Something primitive and instinctive has triggered inside us as a response to the impending water disaster. Our safety and lives now feel threatened. Water is life. We die without it. Human nature is kicking in with very powerful signals.

When faced with the prospect of having no water, our most powerful instinct is to survive – whatever it takes. It screams at us to fight or escape. Heart beats faster, brain in overdrive, senses sharpened.

It is happening now, in different degrees, to every citizen facing the incomprehensible truth that the society we have foolishly taken for granted, and our place in it, are facing catastrophe.

South Africans have long since become used to mediocrity in government. Obstructive and confrontational two-party politics has been the normal discourse since the opposition won the Cape Town metro in 2006 and the Western Cape in 2009. Inter-governmental relations have worsened every year since.

But this time is very different. This time the clash of egos and power-plays are threatening the welfare our children, our vulnerable, the economy and our entire society. This time, they have all gone too far.

I deeply resent that we even have to seriously contemplate the fear and uncertainty of what a Day Zero practically means. The consequences have still not yet been fully articulated. I resent that children now have to be afraid of not having water. Our little 'water warriors' are far more aware of saving water, they do not deserve this.

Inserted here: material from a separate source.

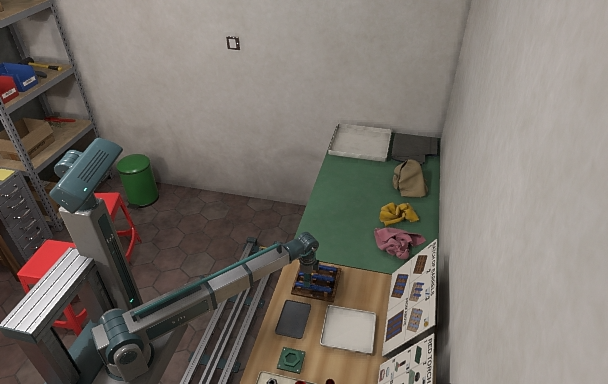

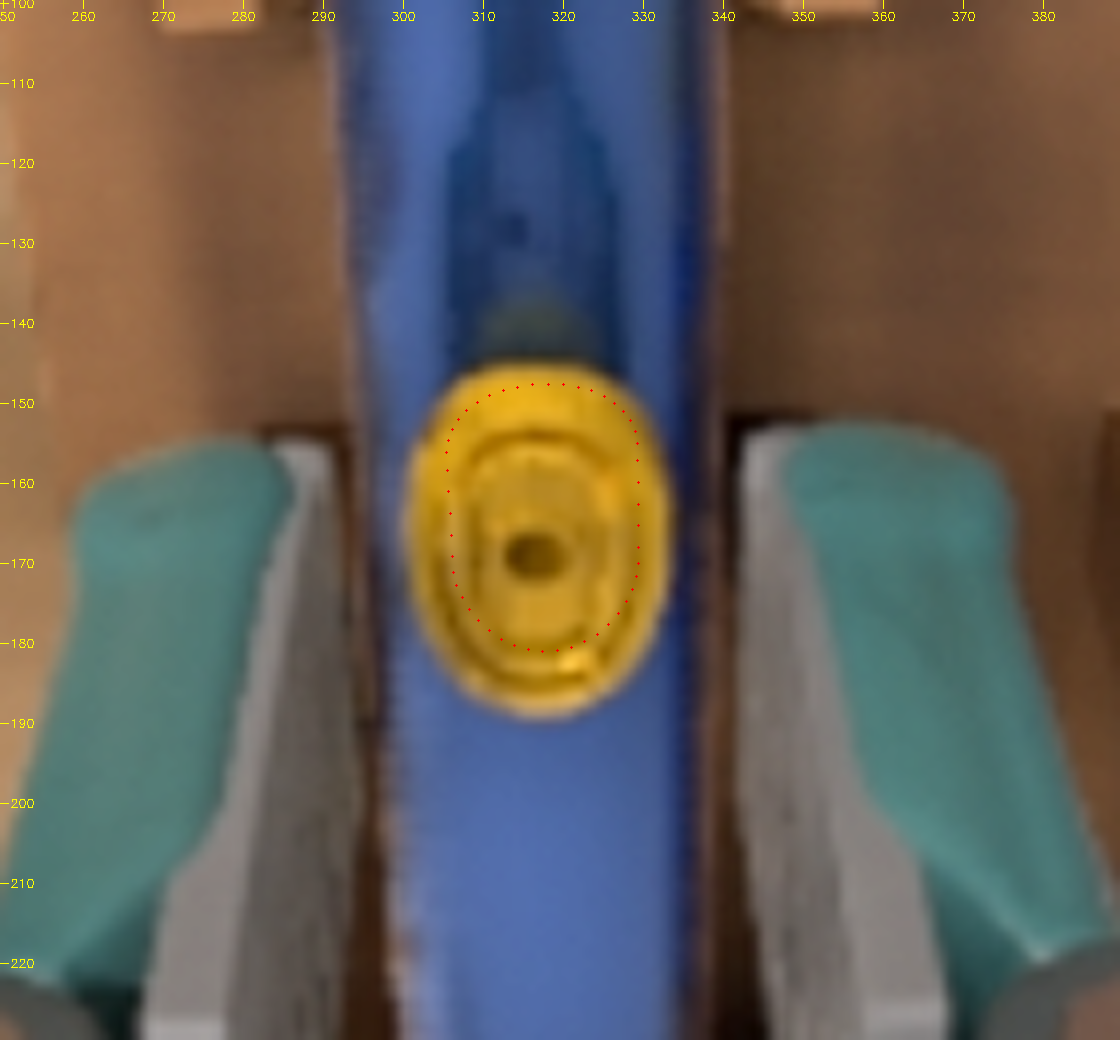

Our Constitution guarantees the human right of every citizen to drinking water. Even in a war torn city like Damascus, Syria, the citizens have water. How this Cape Town crisis happened is now secondary to what the hard consequences are for every single citizen having to pay the price of this negligence.

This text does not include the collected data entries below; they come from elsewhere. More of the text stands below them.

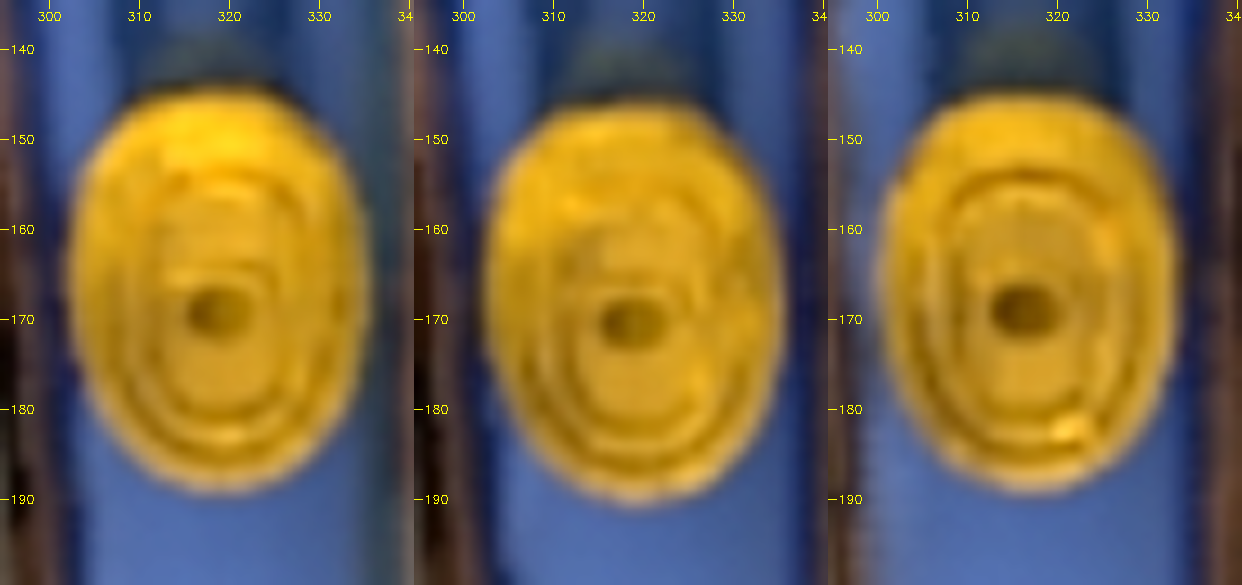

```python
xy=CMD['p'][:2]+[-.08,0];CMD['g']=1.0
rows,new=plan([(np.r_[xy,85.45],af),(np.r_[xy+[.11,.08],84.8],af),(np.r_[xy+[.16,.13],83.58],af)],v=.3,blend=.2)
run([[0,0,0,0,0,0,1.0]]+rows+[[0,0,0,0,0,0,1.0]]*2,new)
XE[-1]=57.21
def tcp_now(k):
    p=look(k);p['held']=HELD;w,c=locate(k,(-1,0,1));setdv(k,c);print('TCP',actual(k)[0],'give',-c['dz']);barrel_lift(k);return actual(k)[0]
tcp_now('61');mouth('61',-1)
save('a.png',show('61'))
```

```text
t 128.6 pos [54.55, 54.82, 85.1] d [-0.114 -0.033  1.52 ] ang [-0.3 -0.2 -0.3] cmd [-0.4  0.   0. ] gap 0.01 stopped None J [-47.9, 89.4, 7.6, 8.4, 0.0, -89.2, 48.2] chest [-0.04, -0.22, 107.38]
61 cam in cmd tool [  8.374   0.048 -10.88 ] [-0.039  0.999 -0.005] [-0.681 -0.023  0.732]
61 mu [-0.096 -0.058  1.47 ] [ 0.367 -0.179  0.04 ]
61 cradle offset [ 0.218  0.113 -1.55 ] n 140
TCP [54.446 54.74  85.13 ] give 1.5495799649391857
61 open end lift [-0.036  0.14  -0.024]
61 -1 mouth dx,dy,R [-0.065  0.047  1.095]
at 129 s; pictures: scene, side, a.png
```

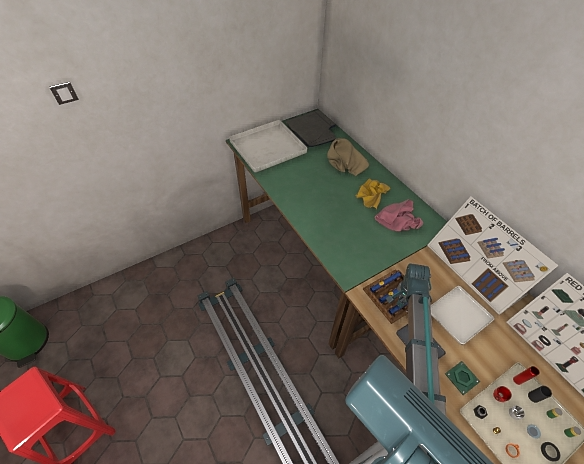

We tell ourselves the worst case is impossible. We reassure ourselves that our government has a plan. We lie to ourselves that it will last only a few days. Denial is a temporary comfort. How can it be avoided if it doesn't rain enough in the next few weeks to significantly lift the dams? An empty dam is an empty dam.

The human mind is an incredible organ, messages we were not conditioned to process suddenly become very relevant, urgent and overwhelming.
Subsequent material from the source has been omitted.